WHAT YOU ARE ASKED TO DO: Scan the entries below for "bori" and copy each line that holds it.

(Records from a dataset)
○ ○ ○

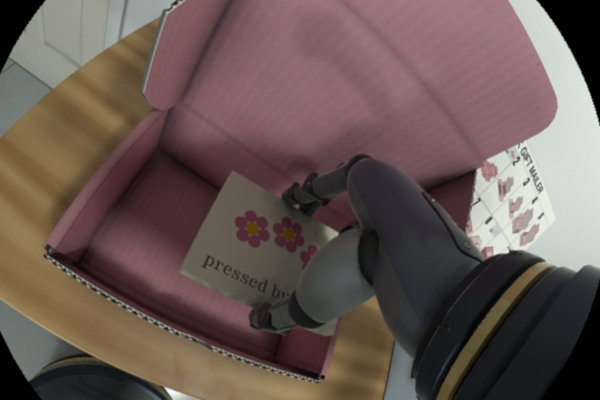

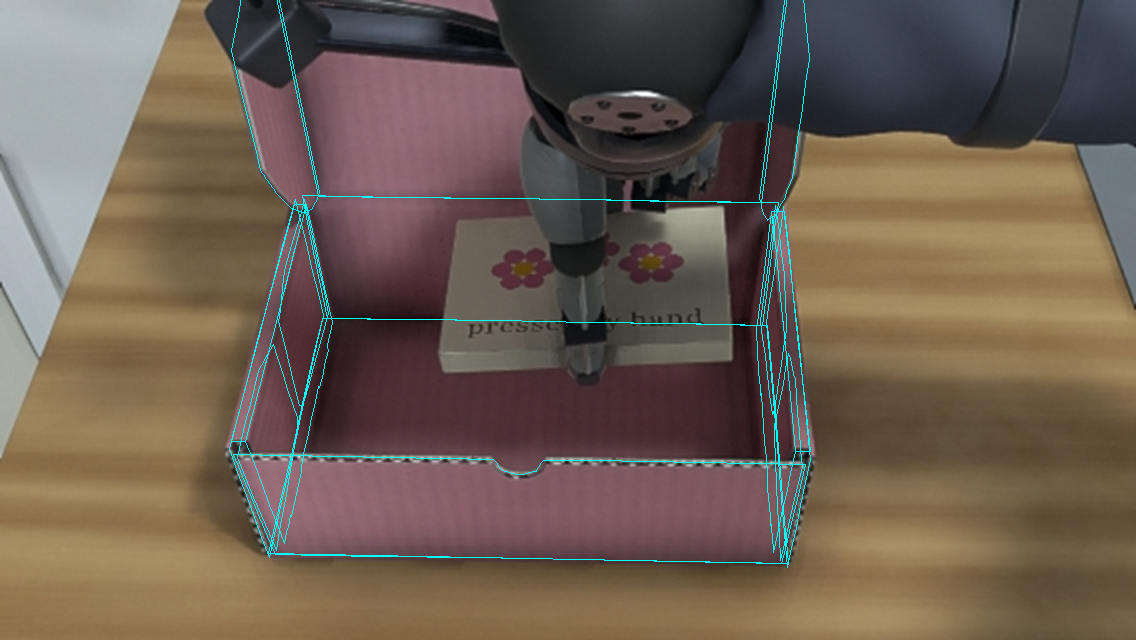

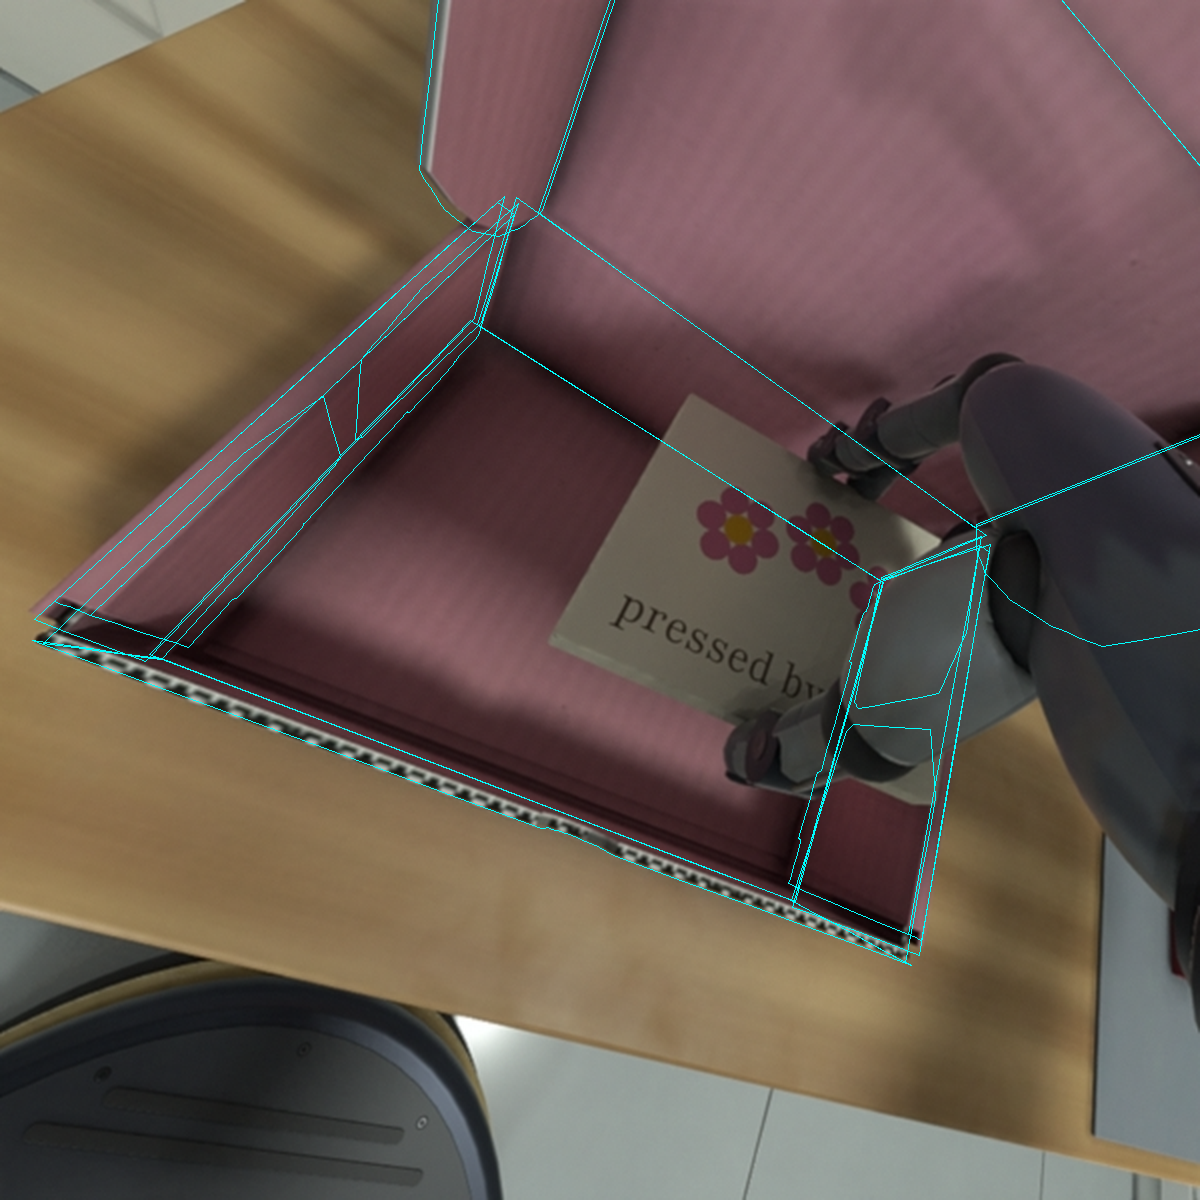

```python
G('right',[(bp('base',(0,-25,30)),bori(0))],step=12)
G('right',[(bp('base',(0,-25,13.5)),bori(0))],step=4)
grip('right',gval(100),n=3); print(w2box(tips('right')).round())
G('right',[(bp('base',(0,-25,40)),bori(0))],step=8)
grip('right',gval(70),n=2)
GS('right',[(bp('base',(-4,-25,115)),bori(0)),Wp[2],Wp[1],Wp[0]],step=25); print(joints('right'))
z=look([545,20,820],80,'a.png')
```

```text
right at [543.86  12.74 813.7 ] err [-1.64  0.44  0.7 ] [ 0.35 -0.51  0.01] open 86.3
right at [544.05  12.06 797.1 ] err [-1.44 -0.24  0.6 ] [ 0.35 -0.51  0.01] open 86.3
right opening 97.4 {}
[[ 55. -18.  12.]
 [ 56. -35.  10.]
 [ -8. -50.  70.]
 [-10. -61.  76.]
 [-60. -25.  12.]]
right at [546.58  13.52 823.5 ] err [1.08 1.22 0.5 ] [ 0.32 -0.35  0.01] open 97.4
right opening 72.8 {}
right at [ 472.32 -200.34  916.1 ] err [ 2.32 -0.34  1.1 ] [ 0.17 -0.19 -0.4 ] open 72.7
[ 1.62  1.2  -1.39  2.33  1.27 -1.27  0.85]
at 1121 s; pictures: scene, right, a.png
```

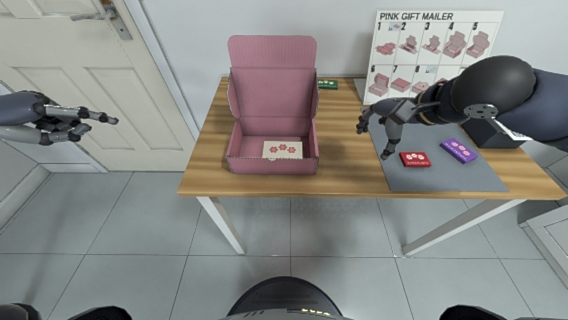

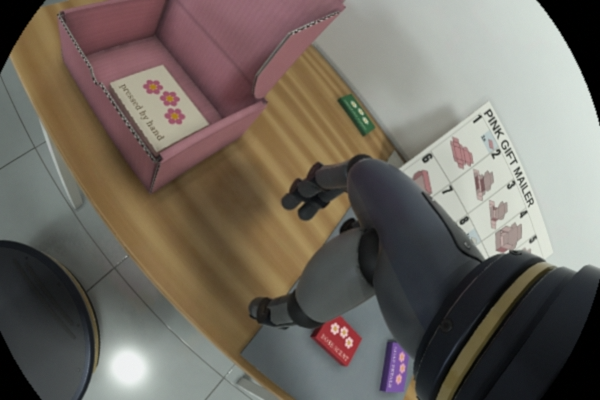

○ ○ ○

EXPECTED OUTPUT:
G('right',[(bp('base',(0,-25,30)),bori(0))],step=12)
G('right',[(bp('base',(0,-25,13.5)),bori(0))],step=4)
G('right',[(bp('base',(0,-25,40)),bori(0))],step=8)
GS('right',[(bp('base',(-4,-25,115)),bori(0)),Wp[2],Wp[1],Wp[0]],step=25); print(joints('right'))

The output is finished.